For mutual funds, it's like offering the net asset value (NAV) of the scheme to the investor without receiving any money from it. It's similar to a bank paying interest on a non-existent deposit. Fund houses know the game, but are unwilling to spoil their relationship with big investors.
Here is a typical sequence of events:
Friday, 2.30pm: A corporate gives a cheque to invest in a 'liquidplus' MF scheme. At that point, there's no money in the company's bank account.
Saturday: The investor gets Friday's closing NAV (NAV roughly indicates the price of a mutual fund unit).
Sunday: Investor gets Saturday's NAV which includes the accrued interest. The scheme invests in fixed income securities which carry a fixed interest coupon. This is also why the NAV of such schemes inch up over the weekend.
MONDAY: The corporate investor funds its bank account so that when the MF presents the cheque, it gets honoured. Remember, the MF cannot deposit the cheque before Monday since highvalue cheques are not cleared on Saturdays.
Tuesday & Wednesday:
The company stays invested in the liquid-plus scheme.
Thursday, 2:30 pm: The investor directs the MF to switch the investment from liquidplus to a liquid scheme. (A liquid scheme invests only in securities with less than one year maturity while a liquid plus has papers of more than one year as well).
Friday: The company gives a redemption order for the liquid scheme units, and almost simultaneously, gives another cheque for making a fresh investment in a liquidplus scheme. Again, there's no money in its account.
Saturday, Sunday: Enjoys free NAV.
Monday: The money from the redemption order gets credited to the company's bank account. This money also helps in honouring the cheque that was given on Friday for investing in the liquid plus scheme.
So, in the 11-day cycle, these investors enjoy a free NAV for four days. Their gains may vanish if there is a sudden decision like an interest rate hike, but otherwise, they can rotate the money week after week.

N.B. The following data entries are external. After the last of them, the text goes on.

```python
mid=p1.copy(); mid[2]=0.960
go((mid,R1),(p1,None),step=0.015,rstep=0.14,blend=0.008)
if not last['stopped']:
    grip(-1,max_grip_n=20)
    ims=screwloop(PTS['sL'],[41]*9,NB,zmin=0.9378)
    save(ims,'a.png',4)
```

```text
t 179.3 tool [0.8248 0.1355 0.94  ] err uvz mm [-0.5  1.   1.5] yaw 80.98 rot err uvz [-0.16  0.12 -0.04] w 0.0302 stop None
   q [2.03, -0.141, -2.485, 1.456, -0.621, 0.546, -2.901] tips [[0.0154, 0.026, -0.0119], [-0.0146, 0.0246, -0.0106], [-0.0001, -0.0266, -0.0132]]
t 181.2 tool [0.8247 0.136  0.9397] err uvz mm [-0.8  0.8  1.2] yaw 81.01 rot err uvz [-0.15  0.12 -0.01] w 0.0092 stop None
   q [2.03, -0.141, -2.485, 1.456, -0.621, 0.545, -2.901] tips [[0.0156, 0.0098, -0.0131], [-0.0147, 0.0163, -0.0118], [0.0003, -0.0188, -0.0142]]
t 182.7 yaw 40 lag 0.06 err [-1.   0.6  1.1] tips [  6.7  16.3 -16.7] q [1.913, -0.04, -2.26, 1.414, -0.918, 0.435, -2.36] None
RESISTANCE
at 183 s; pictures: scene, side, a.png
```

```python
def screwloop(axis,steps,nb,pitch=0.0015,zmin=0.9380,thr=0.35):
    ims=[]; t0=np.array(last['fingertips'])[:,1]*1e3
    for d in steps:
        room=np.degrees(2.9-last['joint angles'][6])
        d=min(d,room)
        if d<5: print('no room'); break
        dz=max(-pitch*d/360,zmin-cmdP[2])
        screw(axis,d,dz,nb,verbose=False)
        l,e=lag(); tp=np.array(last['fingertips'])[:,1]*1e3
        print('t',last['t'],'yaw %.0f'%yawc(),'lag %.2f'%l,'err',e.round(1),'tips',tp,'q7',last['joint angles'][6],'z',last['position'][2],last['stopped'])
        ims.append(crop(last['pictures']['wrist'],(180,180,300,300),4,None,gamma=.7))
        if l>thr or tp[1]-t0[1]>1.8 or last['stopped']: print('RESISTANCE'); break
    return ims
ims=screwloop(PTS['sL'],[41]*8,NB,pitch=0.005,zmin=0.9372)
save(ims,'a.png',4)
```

What makes all this possible is the different cut-off timing rules. For instance, in a liquid fund, the investor can get the same day's NAV only if the money is available for utilisation on the same day. But, not so for liquidplus schemes.
Here, the investor can give the cheque by 3 pm and get the same day's NAV even if the MF cannot readily use the money.
This is a game where other investors may end up subsidising these smarter players while the fund house may end up investing in more high-risk securities to generate that extra return.
According to a senior official with a large fund house, since most MFs are under pressure from their managements to grow their assets under management (AUM), they have no choice.
"Besides, the rules allow it. As long as an investor in a liquid-plus scheme gives the cheque before 3 pm, the fund has to give the same day's NAV. If the investor insists, it becomes difficult for the fund to say no," said the CEO of another asset management company.
Two years ago, Sebi had changed the cut-off timings for acceptance of investment by MFs. The guidelines had helped to plug quite a few loopholes. However, even under a stricter regime, clever investors have found a way to get around the rules. "If a corporate finds that it will have a treasury surplus on Monday, it can benefit by placing a liquid-plus order on Friday afternoon. This is becoming an accepted practice and some of the big corporates are doing it," said a bond market dealer.